I mean we have yet to actually say anything to each other...it has just been a exchange of furtive glances, coy smiles/smirks and a toe tapping routine. LOL! Where is this gonna go? Well I decided that this was fun for the past 10 or 15 minutes but really....nothing was gonna happen....and I really didn't want anything to happen because I don't know this guy or where he has been...or anything for that matter. To top it off, I am totally shy and even though it is BLATANTLY OBVIOUS that he is interested...there is no way I would be able to find my voice to speak to him. And even if I did, what on earth would I say?

So as we are pulling into Union Square I decided that I was gonna get up and grab some Jamba Juice (all that exercise got me parched). So I look over at him for the first time since we sat down and I said 'excuse me' and I smiled just for effect. LOL, I am horrible! He smirked and looked down in his lap as I was getting up...............

DO I EVEN NEED TO TELL Y'ALL WHAT I SAW?!?!?!

Guys, it looked like he was smuggling a fucking Voss water bottle in his shorts.......

One word......GINORMOUS!

I am pretty sure that my eyes popped out of my head because when I looked back at his face as I was stepping over his legs to get out of the train....he was totally smirking at me. LOLOLOLOL! Bro, did you just pop a fucking boner on me? WHO KNEW I could have such an effect on someone....hilariousness, absolute hilariousness.

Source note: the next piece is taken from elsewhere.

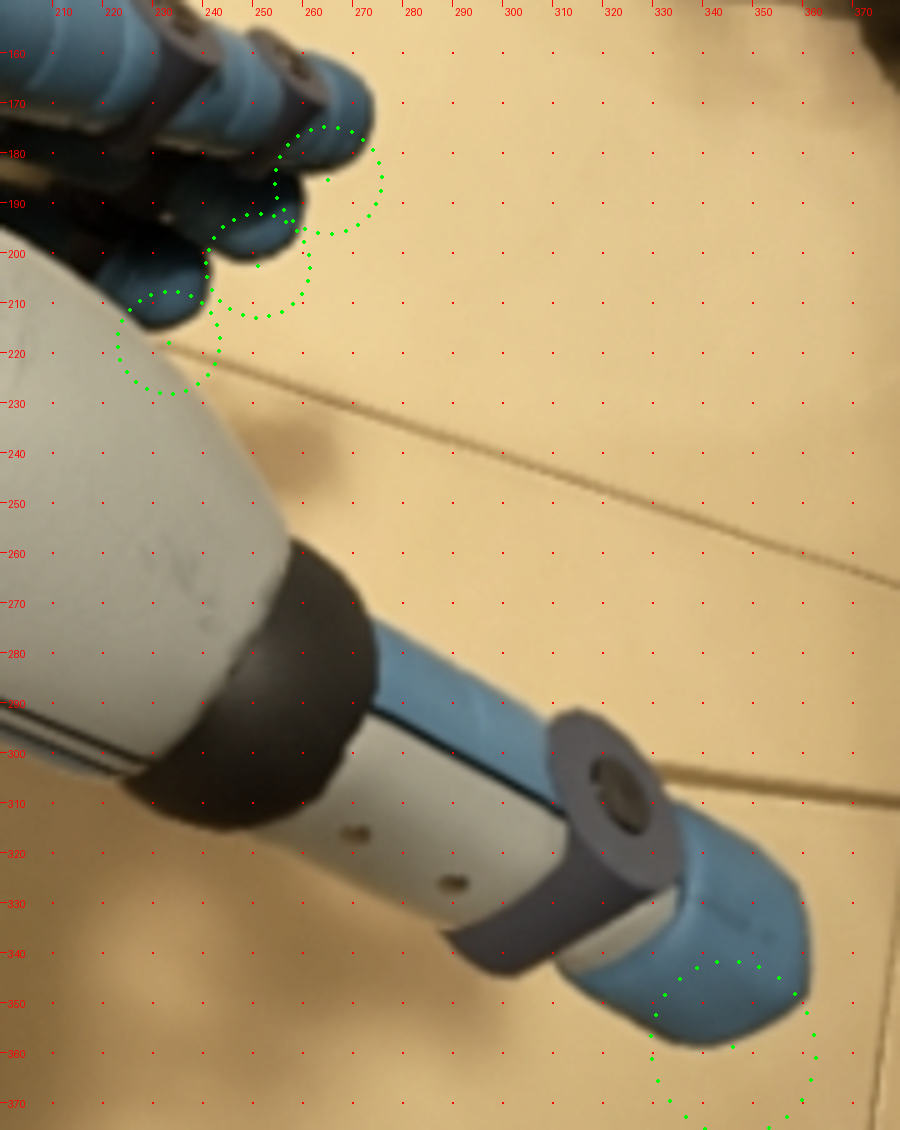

So anyways as I was walking out of the station I said to myself, "wouldn't it be rich if I looked back right now and he was behind me?" I mean, I didn't see him get off the train at all so chances are that he didn't...and really......a person can only be so brazen right?

W-R-O-N-G!!!

As I was walking up the staircase into Union Square (the entrance in front of Whole Foods) I look back and he is like 200 feet behind me, twirling his phone and trying to focus his attention on everything that is going around except me. So at this point, you'd think I would be scared for my life right? I mean, I've got a horned up guy kinda sorta following me around....any normal person would be totally freaked right now.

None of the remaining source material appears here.